The problem with White's and Arch's motion is this: The Court's subject matter jurisdiction under the Miller Act is not dependent on the same statute that provides Fairway's substantive claim in this case, i.e., § 3133. Specifically, the Court's jurisdiction to adjudicate Fairway's Miller Act claim is not dependent on the question of Mountain Door's status as a materialman, laborer, or subcontractor. Neither the Supreme Court nor the Tenth Circuit has ever so suggested. In J.W. Cooper Constr. Co. v. Rio Grande Steel Prod. Co., 390 F.2d 175 (1968), the Tenth Circuit was faced with the precise issue that White and Arch raise here: "The sole question presented is whether . . . [plaintiff] is a material supplier to a subcontractor or a remote material supplier to a materialman." Id. at 175-76. The district court concluded that plaintiff was a material supplier to a subcontractor and thus entitled to payment on the bond. The Tenth Circuit held: "We cannot say such a finding is clearly erroneous; therefore we affirm the trial court." Id. at 176 (emphasis added). Such language hardly bespeaks of subject matter jurisdiction. Rather, the Tenth Circuit obviously treated the question of a party's status under the Miller Act as a substantive element of the plaintiff's case. Cf. E H Steel Corp. v. C. Pyramid Enter., Inc., 509 F.3d 184 (3d Cir. 2007) (holding a firm acted as a subcontractor to a prime contractor with nary a reference to subject matter jurisdiction).

"Jurisdictional statutes speak to the power of the court rather than to the rights or obligations of the parties." Reed Elsevier, Inc. v. Muchnick, 130 S.Ct. 1237, 1243 (2010) (internal quotations and brackets omitted). Section 3133 does not speak to the power of the court but to the rights of the parties. Tellingly, § 3133 is entitled "Rights of persons furnishing labor or material." (emphasis added). Subsection (b) is subtitled "Right to bring a civil action." (emphasis added). Subsection (b) plainly addresses the right of a plaintiff to maintain an action under the Miller Act rather than the power of a federal court to adjudicate such action. As the Supreme Court explained in Arbaugh v. Y H Corp., 546 U.S. 500, 513 (2006):

The basic statutory grants of federal-court subject matter jurisdiction are contained in 28 U.S.C. §§ 1331 and 1332. Section 1331 provides for "[f]ederal-question" jurisdiction, § 1332 for "[d]iversity of citizenship" jurisdiction. A plaintiff properly invokes § 1331 jurisdiction when she pleads a colorable claim "arising under" the Constitution or laws of the United States.

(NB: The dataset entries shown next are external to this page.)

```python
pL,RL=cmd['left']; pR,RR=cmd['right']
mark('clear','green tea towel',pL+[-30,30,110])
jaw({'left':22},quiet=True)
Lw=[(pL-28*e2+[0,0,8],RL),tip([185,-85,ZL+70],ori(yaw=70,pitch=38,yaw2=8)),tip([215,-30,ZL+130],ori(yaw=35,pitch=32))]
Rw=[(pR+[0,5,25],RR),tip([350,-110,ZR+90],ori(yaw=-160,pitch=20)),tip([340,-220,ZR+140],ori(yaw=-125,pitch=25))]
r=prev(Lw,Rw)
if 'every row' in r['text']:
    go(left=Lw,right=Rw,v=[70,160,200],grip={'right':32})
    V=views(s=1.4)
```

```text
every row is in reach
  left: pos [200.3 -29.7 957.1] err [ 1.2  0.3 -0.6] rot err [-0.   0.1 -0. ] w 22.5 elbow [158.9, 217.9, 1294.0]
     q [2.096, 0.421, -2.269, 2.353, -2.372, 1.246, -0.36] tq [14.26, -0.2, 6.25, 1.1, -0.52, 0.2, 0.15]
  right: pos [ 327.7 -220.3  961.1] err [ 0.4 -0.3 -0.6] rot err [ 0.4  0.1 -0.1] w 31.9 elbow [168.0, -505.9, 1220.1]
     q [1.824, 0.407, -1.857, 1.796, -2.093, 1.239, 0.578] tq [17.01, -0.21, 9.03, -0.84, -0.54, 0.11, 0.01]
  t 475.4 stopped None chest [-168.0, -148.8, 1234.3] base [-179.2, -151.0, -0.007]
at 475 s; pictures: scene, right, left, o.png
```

Only where Congress "clearly states that a threshold limitation on a statute's scope shall count as jurisdictional," should the court treat it as such. Id. at 515. "But when Congress does not rank a statutory limitation on coverage as jurisdictional, courts should treat the restriction as nonjurisdictional in character."Id. at 516.

Congress has not clearly ranked § 3133(b)'s statutory limitations on Miller Act coverage as jurisdictional. Thus, Fairway has properly invoked the Court's federal-question subject matter jurisdiction pursuant to 28 U.S.C. § 1331 alone. Because Fairway's complaint alleges it had a "direct contractual relationship" with Mountain Door, a "subcontractor" of White, the prime contractor, Fairway's complaint at a minimum states a colorable claim "arising under" § 3133(b)(2). White and Arch have confused the Court's subject matter jurisdiction under the Miller Act as alleged in Fairway's complaint with Fairway's burden to prove them "bound by the federal law asserted as the predicate for relief — a merits-related determination." Id. at 511 (internal quotations omitted). Accordingly, White's and Arch's "Motion to Dismiss Due to Lack of Subject Matter Jurisdiction" (Doc. # 7) is DENIED.

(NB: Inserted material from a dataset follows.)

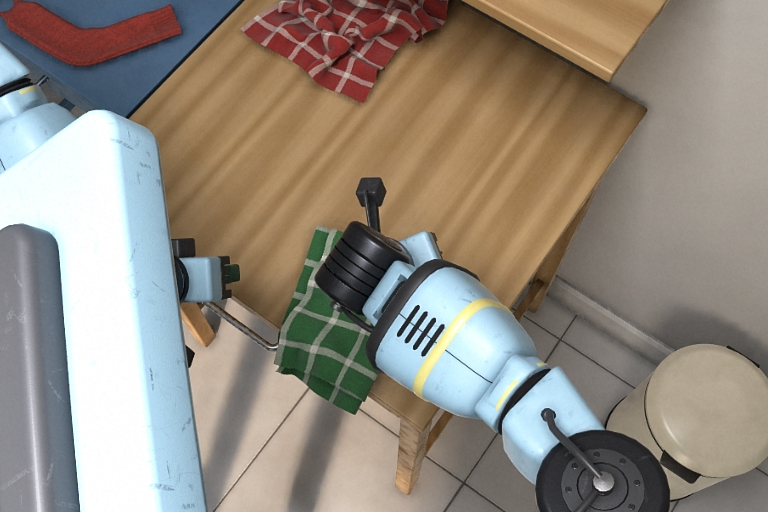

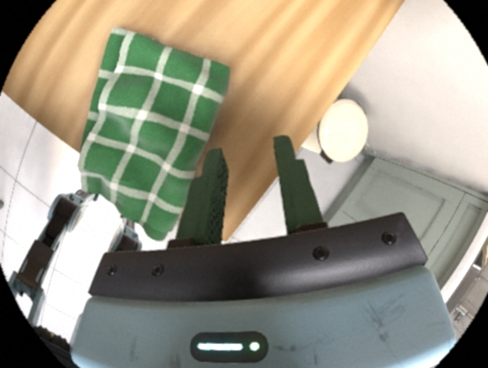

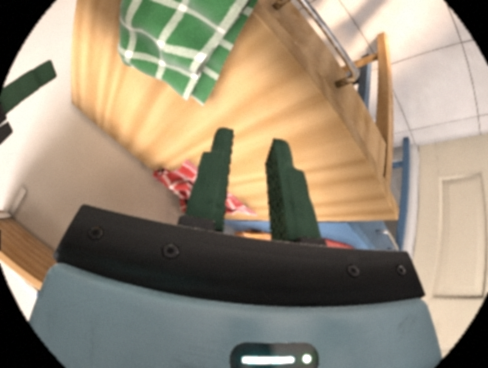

Fairway's claim that its complaint also invokes the court's subject matter (diversity) jurisdiction under § 1332 is mistaken. Nowhere does the complaint allege such jurisdiction.


Summaries of

U.S. v. Mountain Door Hardware, Inc.

United States District Court, D. New Mexico
Oct 27, 2010
No. 10-CV-675-BRB/RLP (D.N.M. Oct. 27, 2010)
Case details for

U.S. v. Mountain Door Hardware, Inc.

Case Details

Full title:UNITED STATES OF AMERICA, for the use of FAIRWAY, INC., Plaintiff, v…

Court:United States District Court, D. New Mexico

Date published: Oct 27, 2010

Citations

No. 10-CV-675-BRB/RLP (D.N.M. Oct. 27, 2010)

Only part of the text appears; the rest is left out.